Завадский нахмурился. Марии показалось, что на его смуглых скулах проступил легкий румянец.
— Странный у нас с вами разговор, — хрипло проговорил он и отвел взгляд.
Мария подумала, что Завадский похож на усталого пожилого льва, попавшего в ловушку и не знающего, как теперь из нее выпутаться.
— Ладно, — сказал он, вздохнув. — Не знаю, зачем я затеял этот разговор. На фоне произошедших событий он совершенно неуместен.

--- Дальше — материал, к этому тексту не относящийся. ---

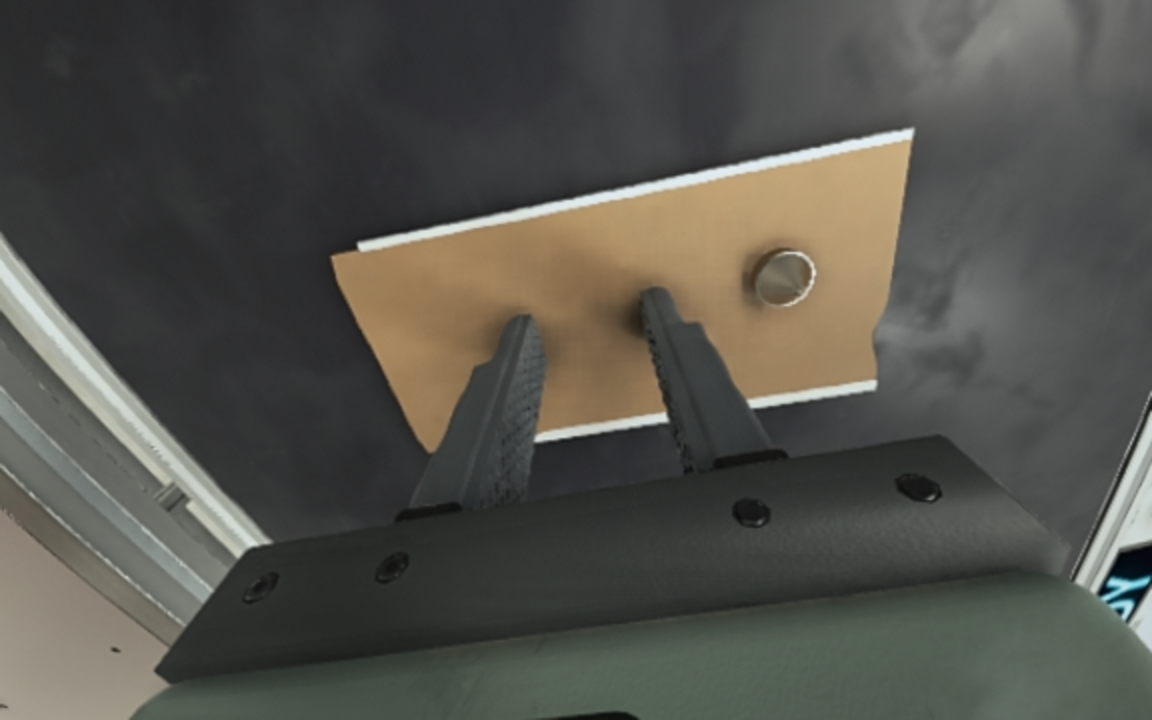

В кармане у Завадского зазвонил мобильный телефон. Завадский достал трубку, мельком глянул на дисплей и приложил ее к уху:
— Слушаю вас.
Мария встала из-за стола и, тяжело опираясь на трость (почему-то под его взглядом она особо остро почувствовала свою ущербность), двинулась к двери.
Выходя, она столкнулась с Викой Филоновой, которая входила на кафедру.
— Здравствуйте, Мария Степановна, — поприветствовала та, почему-то отведя взгляд.
— Здравствуй. Хотя мы уже, кажется, здоровались.
— Ах да… — Вика воззрилась на Завадского. — Максим Сергеевич, можно?
Завадский прикрыл телефон ладонью и спросил:
— У тебя что-то срочное?
— Да, — отозвалась Вика.
— Хорошо, входи.
Как только дверь за Марией закрылась, Вика Филонова прошла к столу, обошла стул, на котором сидел Завадский, и, встав у заведующего кафедрой за спиной, положила руки ему на плечи.